只要大宋沿着现有的政治道路行进,李敬不觉得他们可以翻出自己手心。
他们就等着老老实实的学习华夏文字,世代活在大宋的阴影里。
“靖王,太后和女帝让你过去!”
浮生难得半日闲。
到了欧洲,不该享受这里休闲的生活吗?
军舰在狭窄的河道行驶,别说两岸的投石车可以攻击,就是弓弩,投矛也可以攻击军舰,远没有大海上安全。
所以朱琏乘坐的舰艇没有随行攻击罗马。
倒是赵佶心一横,让赵桓和赵构的船去了。
这里作为唯一的护卫军舰,跟随朱琏的船,一起在地中海抛锚。
两船隔着不远,明明旗语可以看见。
朱琏还是派赵金儿来请李敬。
看见李敬一副姥爷做派,还让祁虹他们翘腿,赵金儿就想把这混蛋茶桌掀了。
“太后说什么事吗?”
“没有!”
“好,我这就过去,通知指挥使锅炉点火,唐州舰不要走远了,就在附近下地笼,捕鱼!”
安排好军舰,在赵金儿无语的目光中,李敬干脆的带着祁虹,顾无双,陈书倩一起乘坐小船,到了朱琏所在的平阳舰上。
果然,如同李敬预料一样。
朱琏没有什么事。
只是在远隔大宋本土的十万里之外,宋军左中右三路大军齐发。
等同于她带着柔嘉御驾亲征。
绝对不能输的一仗。
这会影响女帝威望,尤其是大宋还有很多人质疑女子为帝。
李敬之所以这么安排,也是想用开疆拓土,堵住这些人的嘴巴。
朱琏不止是不懂军事,她紧张,加上长公主们,朝臣们都带着太学生扑到三路大军中了,哪怕亲眼见到炮火吞噬那不勒斯城,对手立马投降,也难免胡思乱想?
“靖王,有没有左右两路大军的消息?”
远征成功营救赵桓的关胜还带着岳飞,种彦鸿两个当世勐将,手上更是有海军陆战营和靖字军这样的头等精锐参战。

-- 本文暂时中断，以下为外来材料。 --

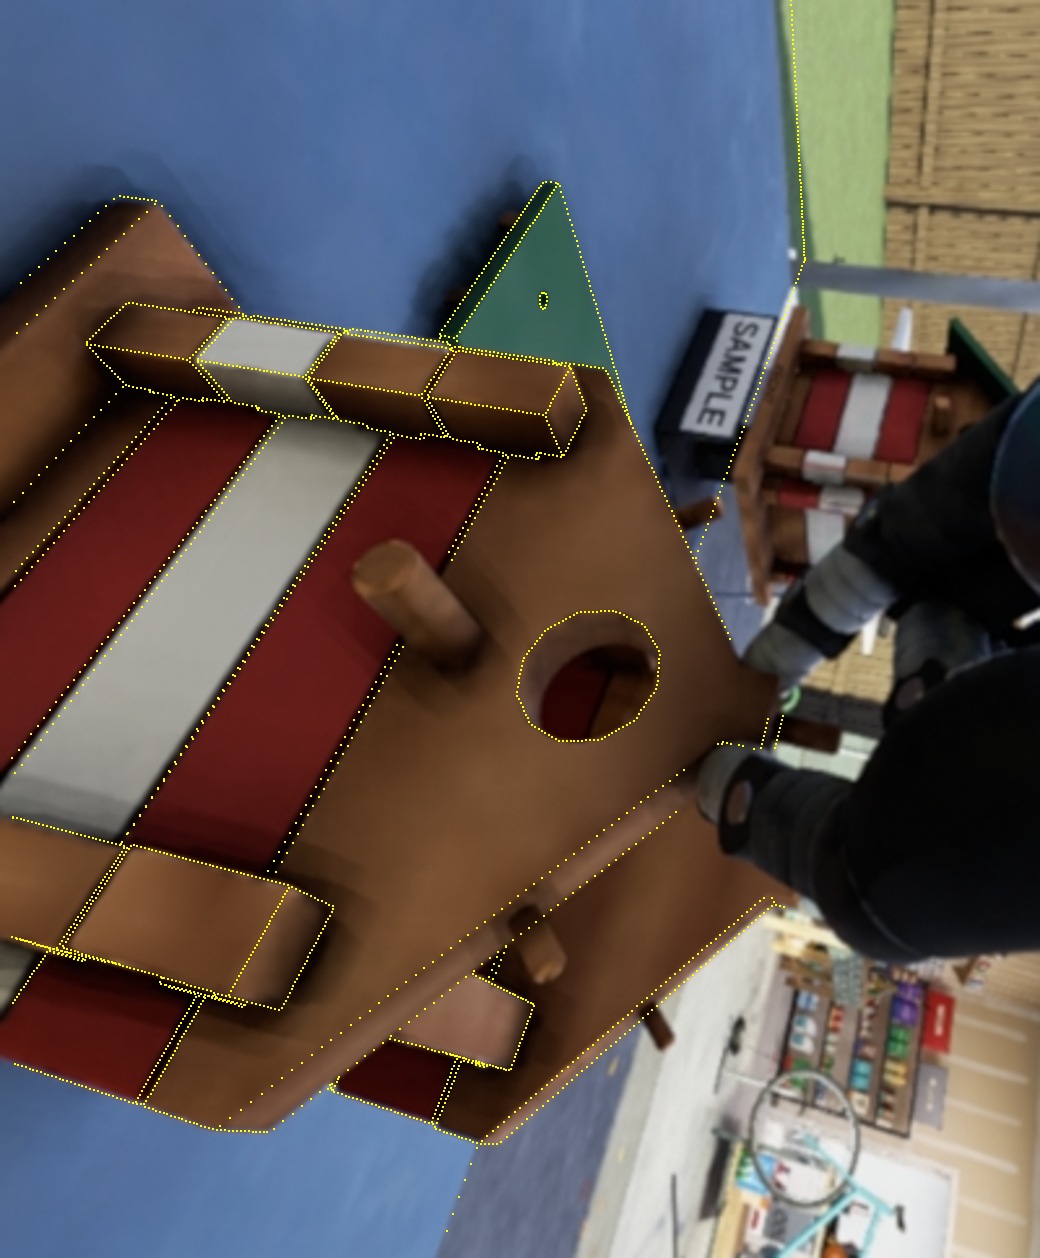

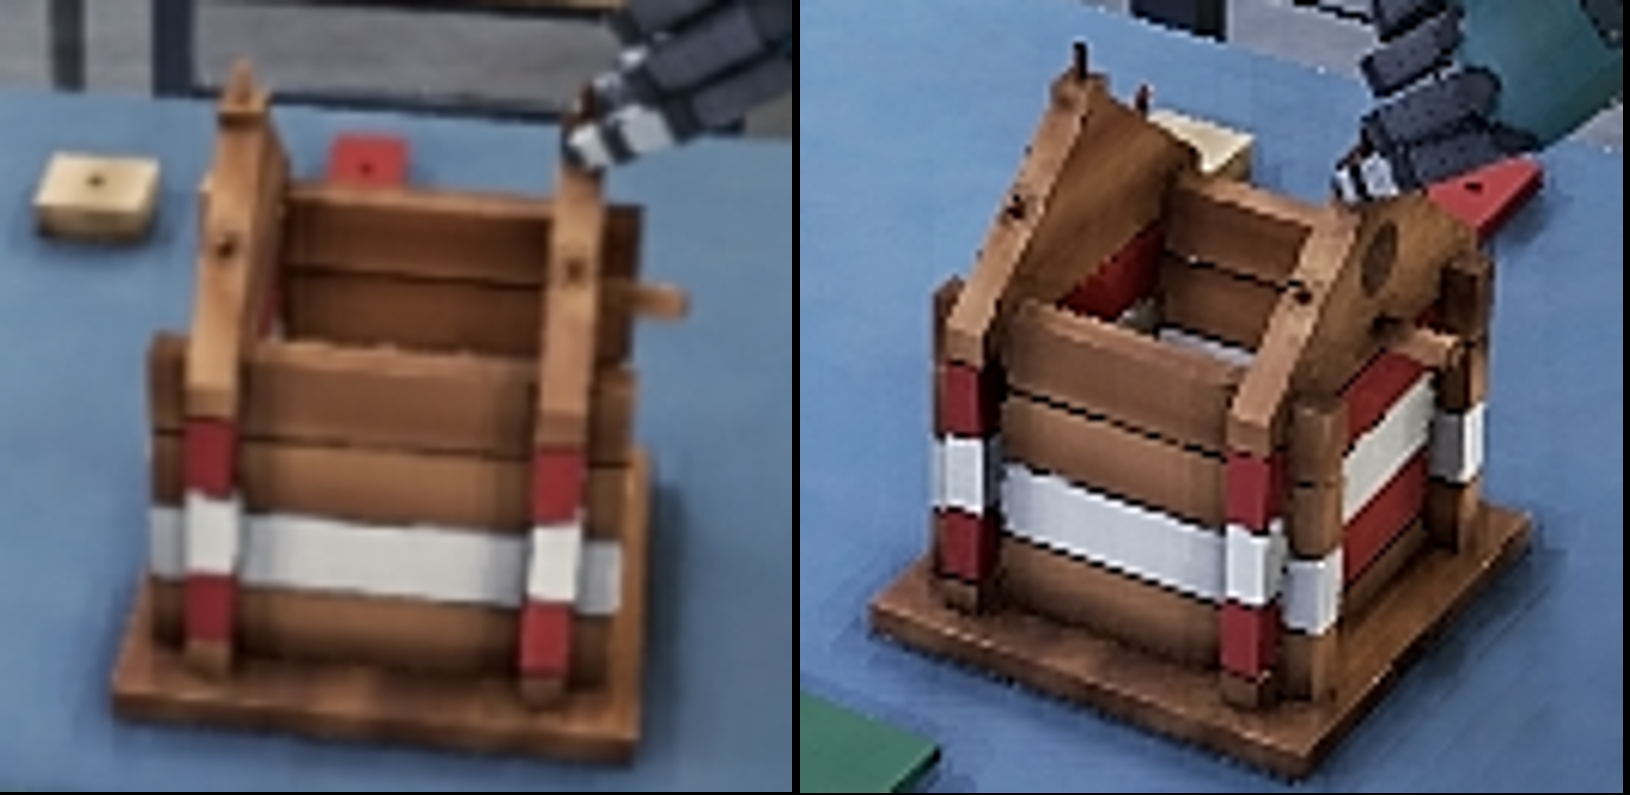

虽说面对日落之州最强大的国家神圣罗马帝国,可朱琏最放心的,就是这一路。
西路,害怕钟彦郁,折可求,张伯奋拖累年事已高的宗泽。
东路,她对韩世忠,刘锜这对组合,缺乏信心。
一口气对战十几个国家,兵力上并不充裕,连俘虏都发动起来协助招降,后勤,战火不熄灭,谁敢说稳赢不输。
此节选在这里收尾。